Les effets des programmes de médiation par les pairs ont été évalués sous plusieurs aspects et auprès de différentes clientèles mais la participation des élèves qui manifestent des troubles de comportement à ces projets a toutefois été peu documentée. Il est surprenant en effet de constater cette lacune dans la littérature quand on sait que ces élèves représentent entre 10% et 15% de la clientèle étudiante dans nos écoles (Fortin & Strayer, 2000). La plupart des recherches ont évalué des programmes implantés dans des écoles régulières (Araki, 1990; Humphries, 1999) ou bien dans certains secteurs de villes des États-Unis où les élèves étaient plus à risque de développer des problèmes de violence (National Institute of Justice, 1995).

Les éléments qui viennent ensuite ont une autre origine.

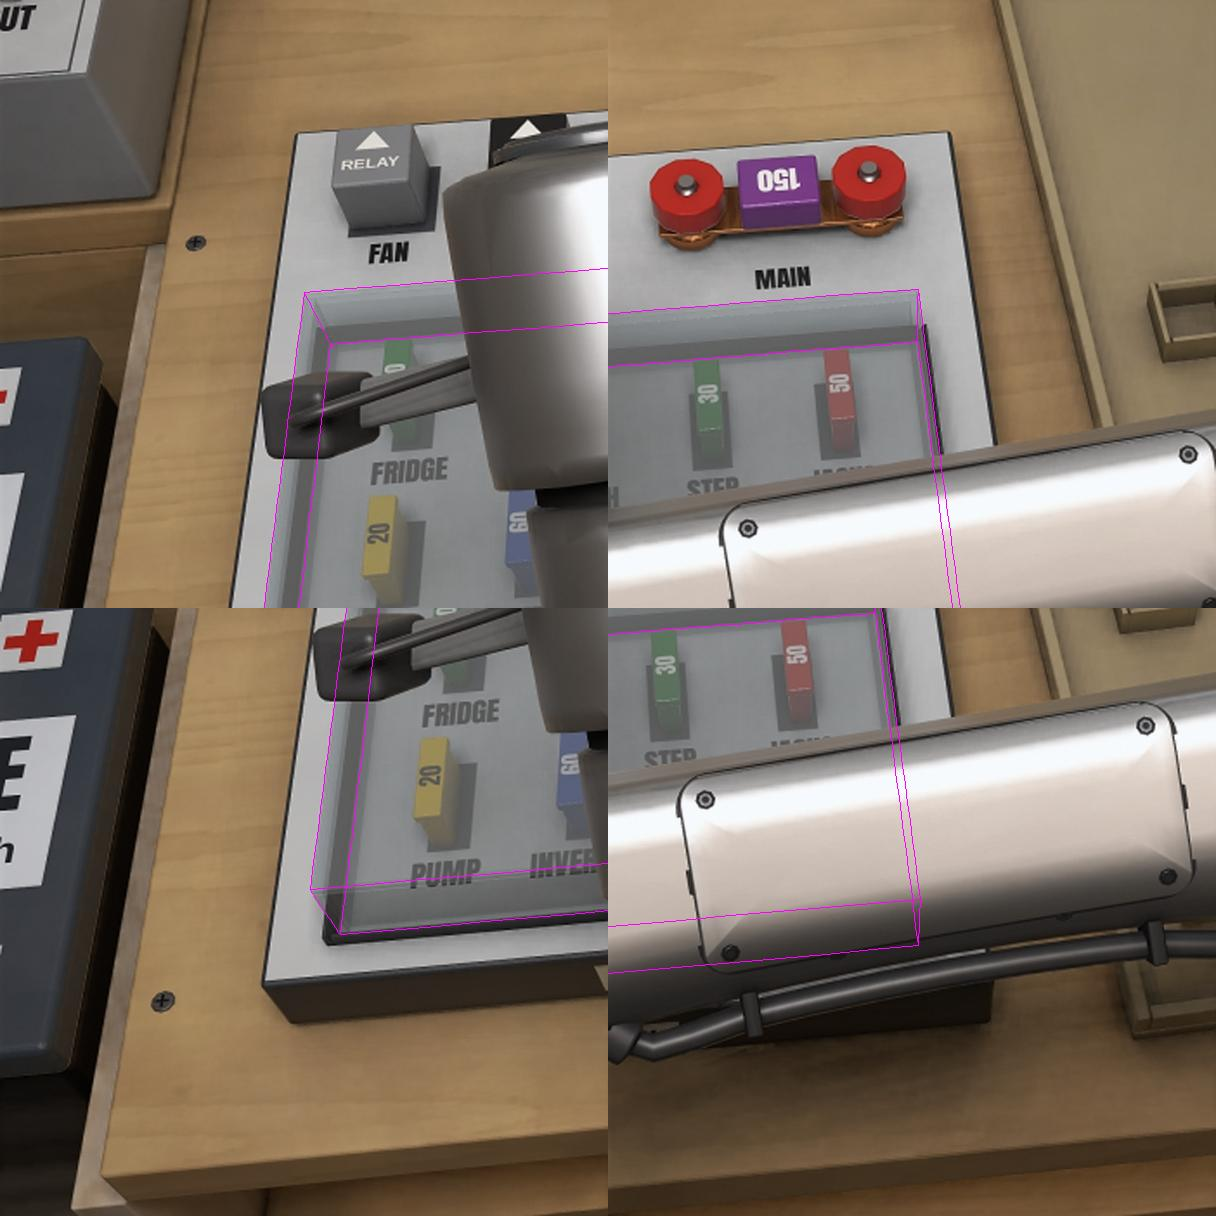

Une seule étude à notre connaissance s’est intéressée aux effets produits par ce type de programme auprès d’élèves présentant des troubles de comportement. Au Québec, Hébert (2000) a étudié les effets d’un programme de résolution de conflits et de médiation par les pairs sur le sentiment de compétence comportementale, l’estime de soi et la préférence sociale chez des élèves présentant des troubles de comportement, à partir de l’échantillon original utilisé par l’étude de Rondeau et ses collaborateurs (1999). Ce chercheur montréalais a divisé son échantillon en trois sous-groupes de sujets à risque du deuxième cycle du primaire (n=304). Répartis dans deux écoles expérimentales et deux écoles contrôles, la sélection des élèves à risque a été effectuée sur la base des désignations par les pairs à l’automne 1995. Le premier groupe de sujets à risque était composé d’enfants agressifs (n=129), le second groupe rassemblait des enfants isolés ou retirés socialement (n=135) et le dernier groupe était constitué d’enfants agressifs et isolés ou retirés socialement (n=40). Les seuls résultats significatifs obtenus après une année d’implantation du programme se situent au niveau d’une augmentation sur les variables «compétence comportementale, estime de soi globale et préférence sociale» chez les filles constituant le groupe expérimental. La portée de ces résultats demeurent cependant limitée, compte tenu du nombre restreint de filles comprises dans le groupe expérimental (n=7). L’auteur de cette étude se questionne sur la portée de ce programme qui ne s’adressait pas spécifiquement à une clientèle à risque et souligne la difficulté à évaluer le degré réel d’exposition des groupes à risque à ce programme de prévention universelle, la courte durée du programme (moins d’un an) et la qualité différentielle d’implantation du projet dans les écoles prenant part à l’expérimentation.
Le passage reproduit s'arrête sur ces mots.